Me volvería a ir mañana. ¡Cuento los días para la próxima!

Volviendo al voluntariado – que no tiene por qué ser internacional-, el trabajo voluntario es una de las opciones que tiene la gente que siente algo más que esa indiferencia, para reflejar su compromiso social, para aportar un valor añadido con su tiempo y tratar de mejorar un entorno. La educación es el motor de todo, eso ya está asumido por los agentes de la cooperación. Ya no se destina el dinero sólo al suministro de agua potable y la lucha contra epidemias, por así decirlo, sino que se reconoce la importancia de la educación. No obstante, deberíamos examinar nuestra educación. Como dijo María Montessori, cuando eduquemos para ser cooperativos y solidarios en lugar de para la competencia, estaremos educando para la paz y la igualdad, y entonces la conciencia social crecerá y el voluntariado será una práctica mucho más extendida.

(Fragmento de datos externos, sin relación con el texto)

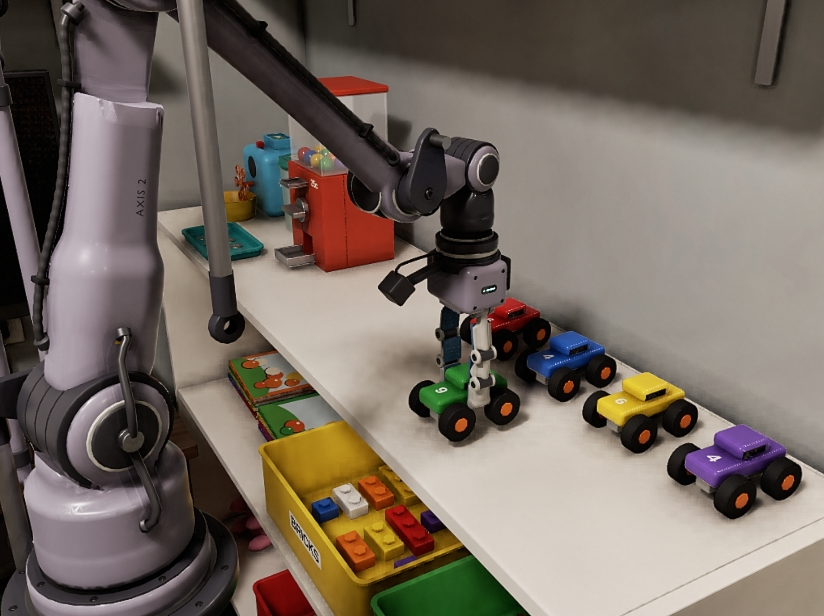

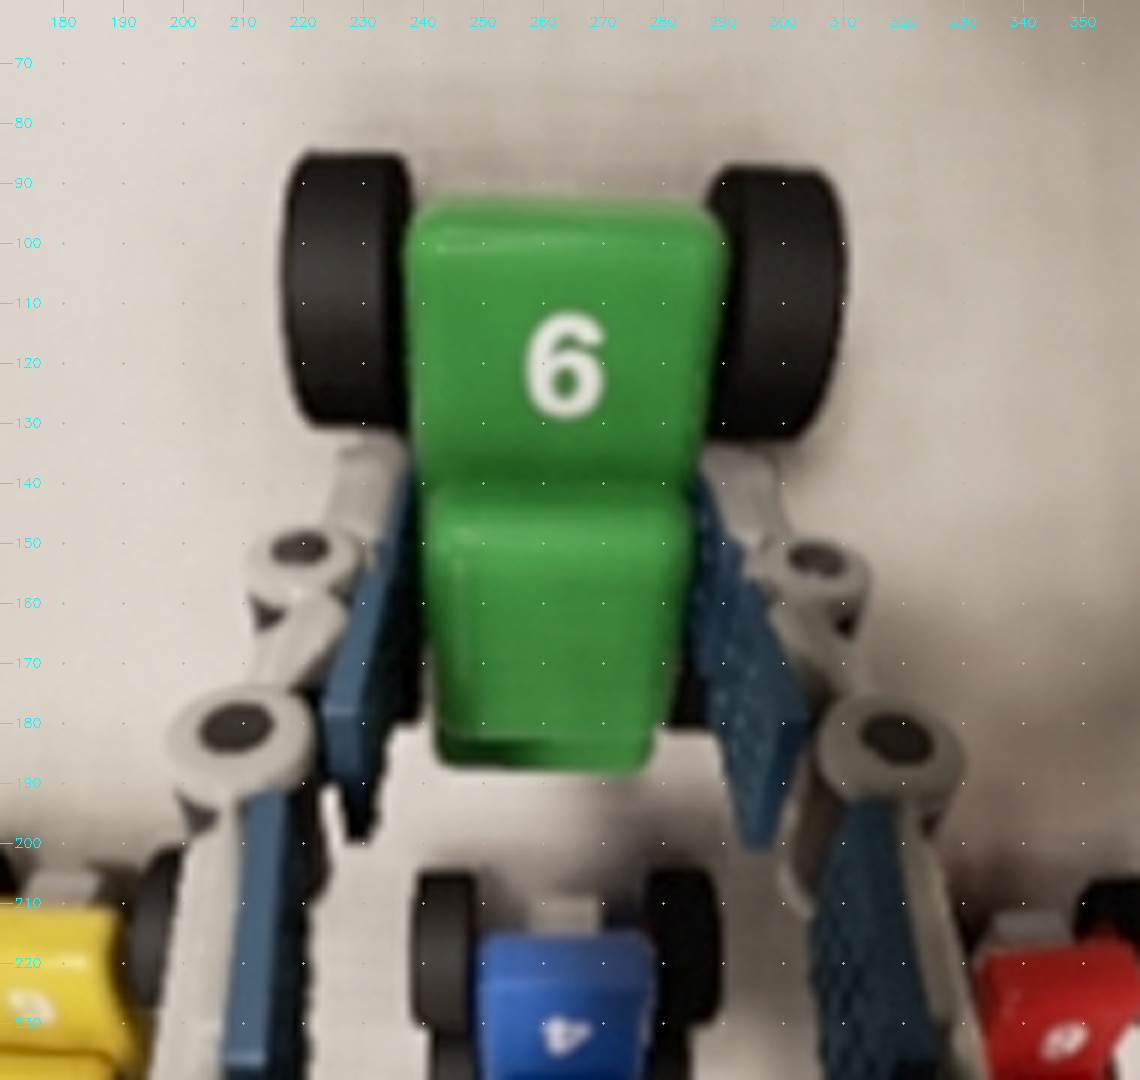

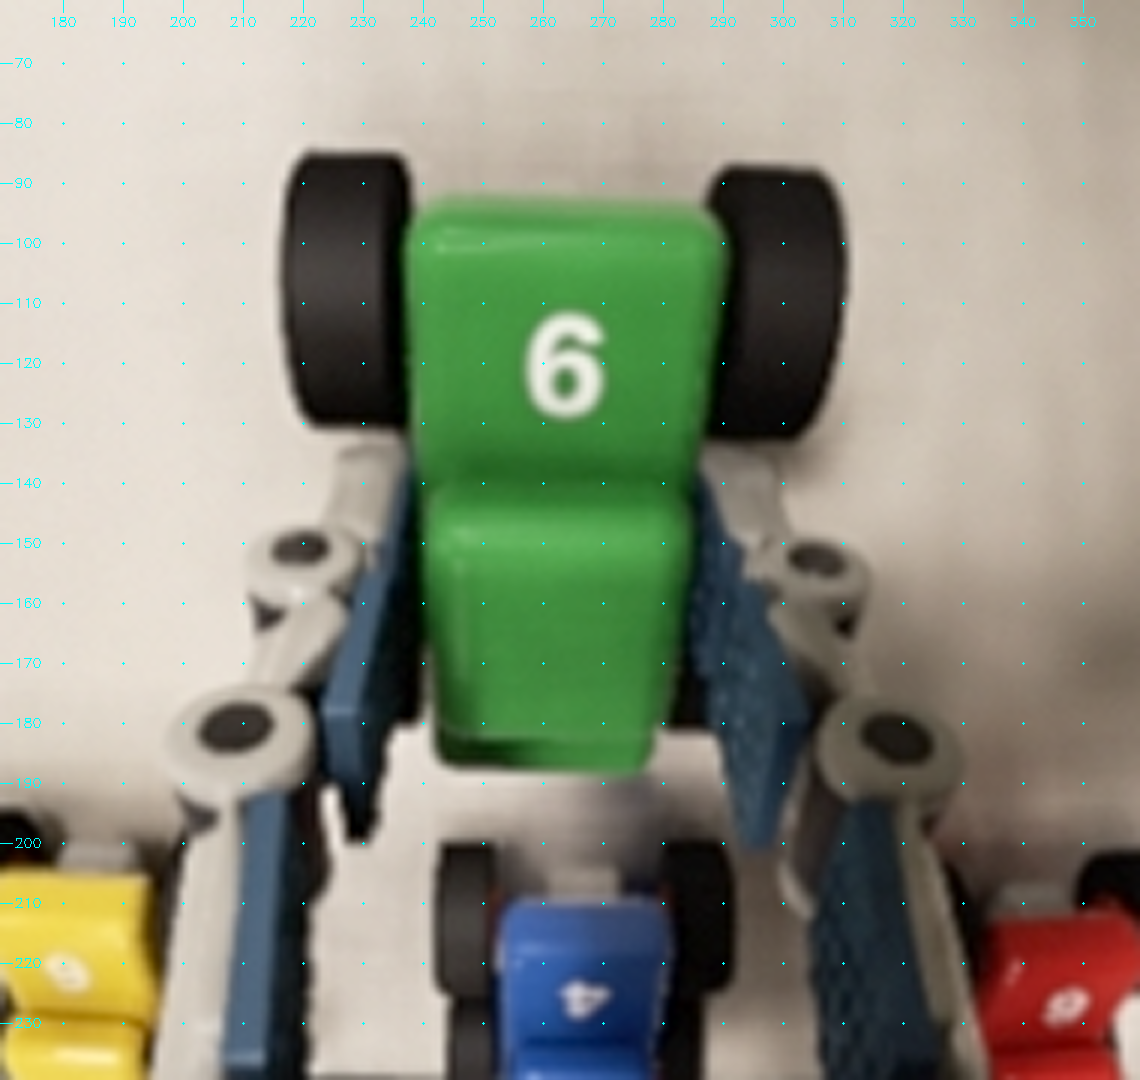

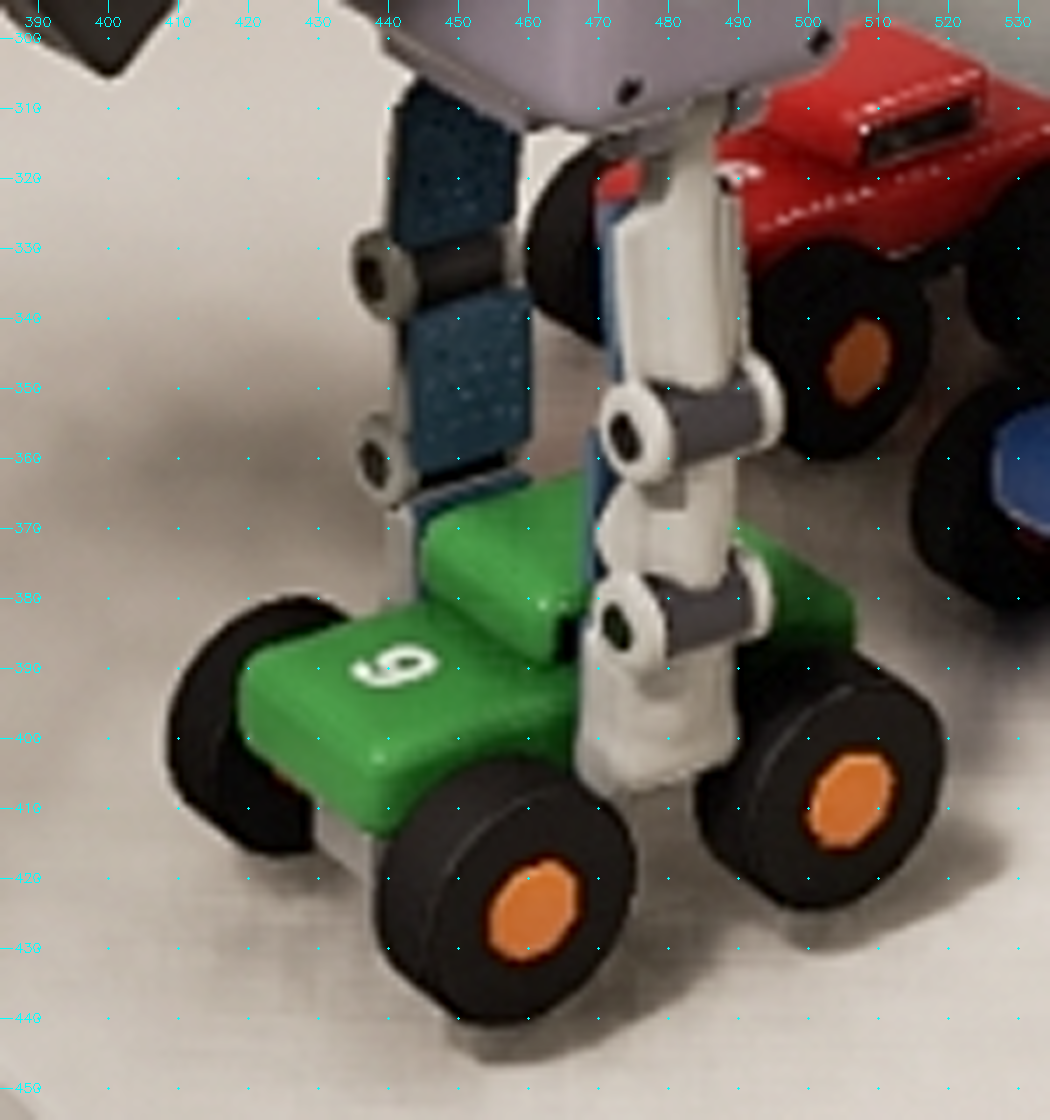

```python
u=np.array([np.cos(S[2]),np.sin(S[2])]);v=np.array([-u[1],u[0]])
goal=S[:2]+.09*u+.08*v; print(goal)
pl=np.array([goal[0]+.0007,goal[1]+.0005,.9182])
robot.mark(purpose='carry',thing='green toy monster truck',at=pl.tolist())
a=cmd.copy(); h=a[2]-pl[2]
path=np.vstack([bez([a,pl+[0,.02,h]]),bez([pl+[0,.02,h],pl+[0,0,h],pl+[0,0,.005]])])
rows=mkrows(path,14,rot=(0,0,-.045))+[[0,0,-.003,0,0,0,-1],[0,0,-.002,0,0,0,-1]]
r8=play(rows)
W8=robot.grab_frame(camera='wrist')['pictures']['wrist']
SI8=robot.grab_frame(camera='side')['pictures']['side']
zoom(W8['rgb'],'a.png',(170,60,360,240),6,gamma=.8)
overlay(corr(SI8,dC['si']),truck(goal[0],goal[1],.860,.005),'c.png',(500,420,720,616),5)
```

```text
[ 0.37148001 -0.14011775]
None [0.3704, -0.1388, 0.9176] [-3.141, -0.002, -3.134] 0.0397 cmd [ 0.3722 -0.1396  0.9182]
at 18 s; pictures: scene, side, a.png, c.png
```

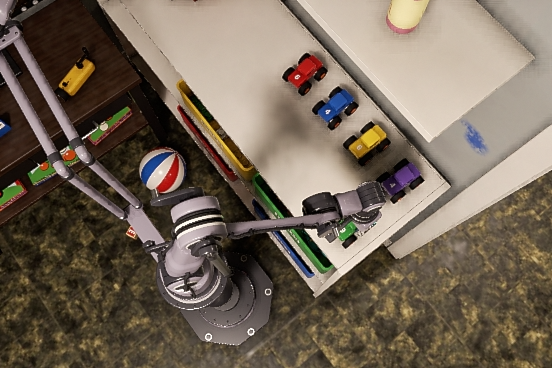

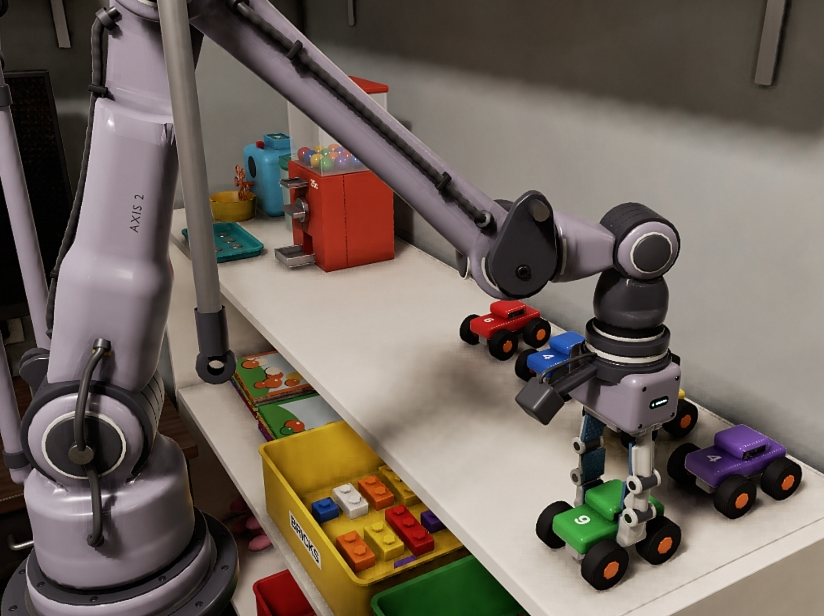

No he querido entrar mucho en detalle sobre mis experiencias– ya escribí algo sobre Haití al menos-, porque ya he dicho que me resulta difícil y más en papel, pero quedo por supuesto a disposición del que baraje estos destinos o similares. Quiero agradecer de corazón a Acción Verapaz el haberme brindado esta oportunidad y a todos los que con vuestras acciones o donaciones ayudáis a unos pocos olvidados sea donde sea.

Y me despido animándoos a tener estas experiencias una vez más y con una frase de Isabel Allende que vendría a decir algo así: “Sólo tenemos lo que damos, y es gastándonos a nosotros mismos como nos hacemos ricos.”